Lorsqu’on demande au petit groupe ce qui est le plus difficile à gérer dans cette nouvelle vie, la réponse fuse : les voisins ! « C’est pas facile de rester cool avec eux. Même si tu essaies de les rencontrer, eux ils ne veulent pas », regrette Guillaume, qui se félicite cependant d’avoir sympathisé avec l’un des locataires de son immeuble. « J’ai organisé une fête chez moi, une fois. J’ai voulu prévenir mes voisins, aucun n’a ouvert sa porte. Résultat, les flics ont débarqué pendant la soirée », raconte Sébastien. Même son de cloche chez Patrick. Il vit dans un HLM à la Binquenais après avoir passé 25 ans dans la rue. « Je ne parle pas à mes voisins. Un jour j’ai croisé deux jeunes dans le hall de l’immeuble. Ils m’ont appelé « le clochard ». Ce n’était peut-être pas méchant mais c’est une insulte, une forme de racisme », explique le quinquagénaire. Dans la journée, il fait la manche dans le quartier de Bourg-l’Evêque. Sa grande victoire, c’est son combat contre l’alcool, cette addiction qui l’a mené à la rue. « Je suis abstinent depuis quatre ans », réalise-t-il avec émotion. De l’autre côté de la table, Lucien, 54 ans, n’a pas de problèmes d’addiction, une exception parmi la population sans abri. Mais la vie de cet homme cultivé, à la vénérable barbe blanche, a été entrecoupée de passages en hôpital psychiatrique. Récemment, il vivait dans une chambre de 9 m2 au Colombier. Une exiguïté insoutenable après avoir connu la rue. Depuis peu, il a pu s’installer dans une petite maison à la campagne, en périphérie de Rennes. « Je m’y sens plus libre et j’ai moins de problèmes de voisinage », assure-t-il.

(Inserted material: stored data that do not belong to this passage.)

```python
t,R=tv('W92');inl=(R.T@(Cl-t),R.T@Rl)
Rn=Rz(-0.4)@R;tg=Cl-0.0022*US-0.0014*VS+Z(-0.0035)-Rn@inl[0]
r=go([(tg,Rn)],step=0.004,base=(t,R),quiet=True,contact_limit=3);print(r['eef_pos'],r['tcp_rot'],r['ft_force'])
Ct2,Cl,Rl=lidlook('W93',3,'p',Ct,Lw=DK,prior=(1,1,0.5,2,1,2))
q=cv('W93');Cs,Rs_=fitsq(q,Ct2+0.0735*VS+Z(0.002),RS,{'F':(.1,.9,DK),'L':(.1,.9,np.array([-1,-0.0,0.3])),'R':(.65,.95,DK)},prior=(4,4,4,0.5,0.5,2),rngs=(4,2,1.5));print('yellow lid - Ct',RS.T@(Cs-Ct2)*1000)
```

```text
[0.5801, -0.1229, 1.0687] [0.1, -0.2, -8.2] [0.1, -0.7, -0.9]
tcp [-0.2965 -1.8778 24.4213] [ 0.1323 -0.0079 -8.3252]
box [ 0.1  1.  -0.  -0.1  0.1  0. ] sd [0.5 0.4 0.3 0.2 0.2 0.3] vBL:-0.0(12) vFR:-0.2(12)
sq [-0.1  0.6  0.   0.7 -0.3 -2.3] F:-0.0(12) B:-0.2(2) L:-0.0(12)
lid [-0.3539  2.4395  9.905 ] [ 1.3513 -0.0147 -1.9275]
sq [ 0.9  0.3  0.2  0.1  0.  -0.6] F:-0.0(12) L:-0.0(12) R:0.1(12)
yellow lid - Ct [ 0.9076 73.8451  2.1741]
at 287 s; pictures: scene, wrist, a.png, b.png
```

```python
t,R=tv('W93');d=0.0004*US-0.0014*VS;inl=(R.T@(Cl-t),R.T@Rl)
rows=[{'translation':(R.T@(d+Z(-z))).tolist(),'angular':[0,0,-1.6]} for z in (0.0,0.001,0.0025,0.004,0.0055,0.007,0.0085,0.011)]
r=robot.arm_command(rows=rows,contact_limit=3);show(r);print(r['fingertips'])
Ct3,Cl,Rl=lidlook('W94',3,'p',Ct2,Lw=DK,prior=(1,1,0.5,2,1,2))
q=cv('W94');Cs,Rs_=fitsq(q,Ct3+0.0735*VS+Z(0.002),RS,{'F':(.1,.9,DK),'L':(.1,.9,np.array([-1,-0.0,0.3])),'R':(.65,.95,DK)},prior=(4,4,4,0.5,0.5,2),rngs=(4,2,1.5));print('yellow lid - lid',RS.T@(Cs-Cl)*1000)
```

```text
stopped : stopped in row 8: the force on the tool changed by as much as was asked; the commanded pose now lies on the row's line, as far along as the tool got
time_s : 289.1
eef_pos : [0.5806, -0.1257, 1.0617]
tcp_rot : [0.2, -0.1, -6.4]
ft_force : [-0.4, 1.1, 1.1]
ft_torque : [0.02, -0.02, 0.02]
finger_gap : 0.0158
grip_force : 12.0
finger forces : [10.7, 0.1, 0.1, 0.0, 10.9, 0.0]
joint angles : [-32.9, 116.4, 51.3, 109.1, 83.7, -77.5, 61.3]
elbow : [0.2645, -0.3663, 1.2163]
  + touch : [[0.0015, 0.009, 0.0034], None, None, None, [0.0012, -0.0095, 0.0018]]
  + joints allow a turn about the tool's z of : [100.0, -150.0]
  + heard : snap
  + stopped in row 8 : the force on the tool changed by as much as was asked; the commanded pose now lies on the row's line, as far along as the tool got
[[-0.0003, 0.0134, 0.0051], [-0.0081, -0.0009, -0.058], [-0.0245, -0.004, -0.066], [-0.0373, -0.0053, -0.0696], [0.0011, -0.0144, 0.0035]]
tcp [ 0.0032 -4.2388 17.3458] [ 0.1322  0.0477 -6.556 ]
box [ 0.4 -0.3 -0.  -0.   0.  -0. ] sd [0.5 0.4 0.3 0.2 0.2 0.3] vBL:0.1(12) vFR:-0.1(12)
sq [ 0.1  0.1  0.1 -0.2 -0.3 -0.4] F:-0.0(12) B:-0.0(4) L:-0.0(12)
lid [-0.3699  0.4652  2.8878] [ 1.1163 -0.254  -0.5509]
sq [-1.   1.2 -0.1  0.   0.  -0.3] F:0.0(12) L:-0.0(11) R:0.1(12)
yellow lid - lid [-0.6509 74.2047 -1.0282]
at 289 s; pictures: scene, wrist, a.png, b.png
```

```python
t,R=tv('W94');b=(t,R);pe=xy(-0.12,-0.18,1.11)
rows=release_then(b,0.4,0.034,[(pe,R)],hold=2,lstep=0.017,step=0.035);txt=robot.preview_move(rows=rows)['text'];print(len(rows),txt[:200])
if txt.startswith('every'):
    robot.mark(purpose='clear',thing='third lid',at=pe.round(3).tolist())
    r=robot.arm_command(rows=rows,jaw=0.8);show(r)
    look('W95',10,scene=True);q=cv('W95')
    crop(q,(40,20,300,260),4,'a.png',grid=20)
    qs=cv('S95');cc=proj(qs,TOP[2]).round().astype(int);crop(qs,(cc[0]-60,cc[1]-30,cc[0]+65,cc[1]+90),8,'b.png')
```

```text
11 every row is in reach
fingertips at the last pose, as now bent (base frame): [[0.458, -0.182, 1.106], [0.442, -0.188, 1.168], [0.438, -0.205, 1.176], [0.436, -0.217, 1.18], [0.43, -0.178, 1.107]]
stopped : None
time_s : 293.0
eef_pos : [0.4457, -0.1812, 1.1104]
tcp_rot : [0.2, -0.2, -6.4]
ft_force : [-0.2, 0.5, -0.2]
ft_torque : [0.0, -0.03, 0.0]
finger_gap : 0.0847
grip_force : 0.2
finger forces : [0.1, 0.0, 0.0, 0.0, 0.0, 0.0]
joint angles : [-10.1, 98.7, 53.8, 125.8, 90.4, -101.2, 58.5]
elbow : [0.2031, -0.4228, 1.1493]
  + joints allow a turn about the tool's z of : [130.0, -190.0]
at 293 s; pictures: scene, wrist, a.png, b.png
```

Emménager dans un logement peut aussi être une joie. Ou tout simplement un soulagement. Rencontrés au Triangle lors de la projection du film Le Sac, Ma Maison dont ils sont protagonistes, Lydie et Frédéric se sont bien adaptés à leur nouvelle vie. En la voyant avec sa fille accrochée à sa jupe, difficile d’imaginer que la coquette jeune femme a connu l’errance. Pour elle, la rue a été un moyen de fuir une famille maltraitante. « Je m’en rappelle surtout comme une période où j’étais libre et assez heureuse même s’il y a eu des moments tragiques. Je ne me suis pas retrouvée à la rue car j’avais perdu pied. Pas au départ en tout cas », se souvient-elle. La démarche de réinsertion, elle l’a menée en couple. Aujourd’hui, elle travaille et vit en famille. Pour Frédéric, retrouver un appartement a été une délivrance. Expulsé de son logement parisien il y a plusieurs années, il n’a pas choisi de vivre dehors. « Ça a été un traumatisme et je ne m’en remettrai pas. Je suis comme fêlé », expliquet- il. « C’était très dur mais j’ai trouvé dans la rue une fraternité que je n’avais pas, à l’époque, dans ma vie ». Ce qu’il apprécie le plus aujourd’hui ? « Avoir retrouvé mon intimité ».